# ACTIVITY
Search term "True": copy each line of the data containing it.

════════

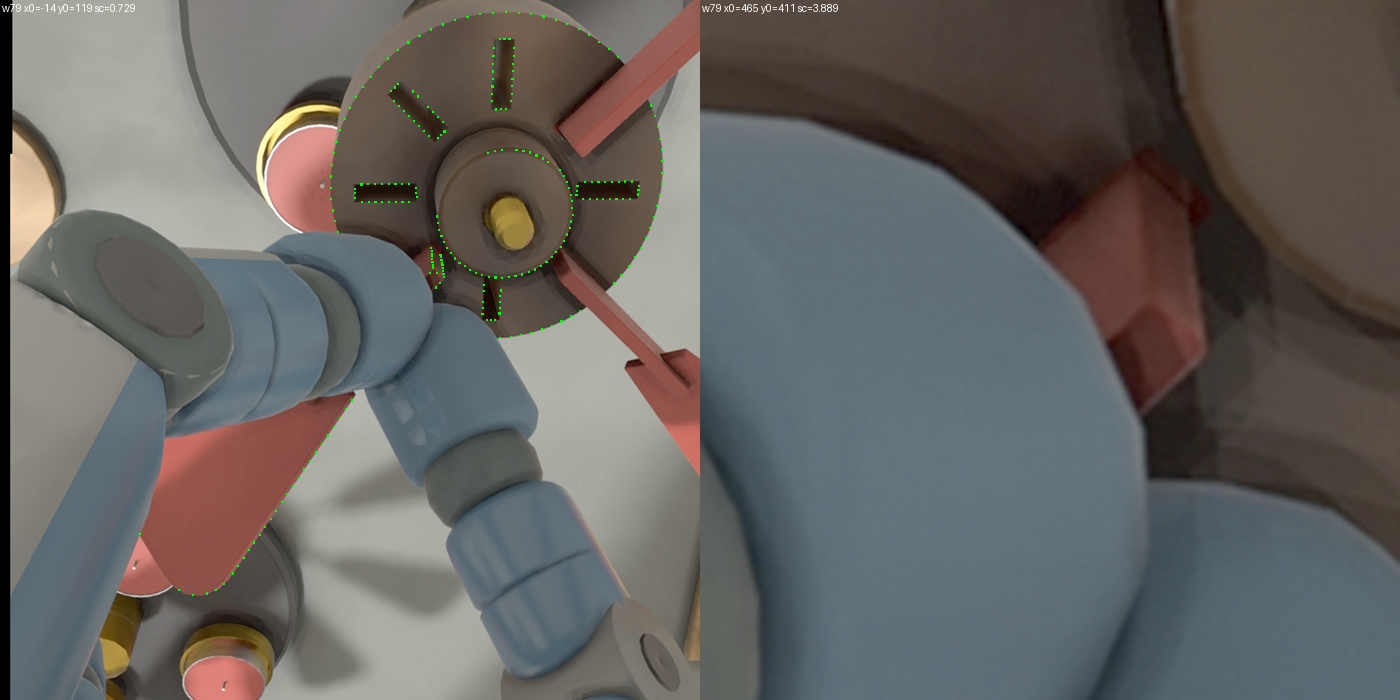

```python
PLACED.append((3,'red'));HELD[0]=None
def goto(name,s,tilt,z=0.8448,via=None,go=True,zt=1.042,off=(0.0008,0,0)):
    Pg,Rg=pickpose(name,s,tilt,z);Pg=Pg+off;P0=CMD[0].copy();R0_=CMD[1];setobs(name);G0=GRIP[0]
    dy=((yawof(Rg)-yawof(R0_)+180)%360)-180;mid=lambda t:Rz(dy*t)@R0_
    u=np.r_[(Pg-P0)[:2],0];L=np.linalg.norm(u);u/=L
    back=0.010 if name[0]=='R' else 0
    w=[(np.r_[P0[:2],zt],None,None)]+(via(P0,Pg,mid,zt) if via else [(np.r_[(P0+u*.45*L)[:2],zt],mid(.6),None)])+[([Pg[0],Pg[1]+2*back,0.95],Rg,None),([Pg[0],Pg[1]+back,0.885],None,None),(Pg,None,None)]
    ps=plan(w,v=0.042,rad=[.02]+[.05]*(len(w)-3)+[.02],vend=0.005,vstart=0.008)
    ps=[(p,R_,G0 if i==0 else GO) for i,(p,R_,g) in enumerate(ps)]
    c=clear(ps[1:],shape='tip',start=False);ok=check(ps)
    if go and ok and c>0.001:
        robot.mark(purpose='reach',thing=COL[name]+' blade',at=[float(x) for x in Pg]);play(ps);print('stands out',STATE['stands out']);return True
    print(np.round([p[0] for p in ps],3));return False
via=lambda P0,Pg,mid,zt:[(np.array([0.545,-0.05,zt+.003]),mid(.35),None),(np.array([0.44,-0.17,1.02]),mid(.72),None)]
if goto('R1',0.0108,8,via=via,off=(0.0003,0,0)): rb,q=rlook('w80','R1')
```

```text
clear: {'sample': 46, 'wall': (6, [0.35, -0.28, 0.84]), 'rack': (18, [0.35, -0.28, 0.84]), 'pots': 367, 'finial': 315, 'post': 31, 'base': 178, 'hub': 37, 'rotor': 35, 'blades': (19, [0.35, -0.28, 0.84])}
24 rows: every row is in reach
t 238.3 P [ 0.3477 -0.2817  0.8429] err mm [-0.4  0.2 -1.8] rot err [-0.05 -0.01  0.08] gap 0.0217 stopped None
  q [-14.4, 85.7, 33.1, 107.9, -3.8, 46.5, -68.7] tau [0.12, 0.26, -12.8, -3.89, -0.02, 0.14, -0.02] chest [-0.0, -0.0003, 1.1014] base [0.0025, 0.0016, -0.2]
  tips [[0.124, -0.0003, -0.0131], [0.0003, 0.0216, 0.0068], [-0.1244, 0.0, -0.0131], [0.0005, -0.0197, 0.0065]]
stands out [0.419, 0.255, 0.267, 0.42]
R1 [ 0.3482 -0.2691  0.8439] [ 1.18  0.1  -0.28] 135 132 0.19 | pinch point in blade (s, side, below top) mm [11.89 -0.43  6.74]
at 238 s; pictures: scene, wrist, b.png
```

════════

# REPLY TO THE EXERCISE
def goto(name,s,tilt,z=0.8448,via=None,go=True,zt=1.042,off=(0.0008,0,0)):
        robot.mark(purpose='reach',thing=COL[name]+' blade',at=[float(x) for x in Pg]);play(ps);print('stands out',STATE['stands out']);return True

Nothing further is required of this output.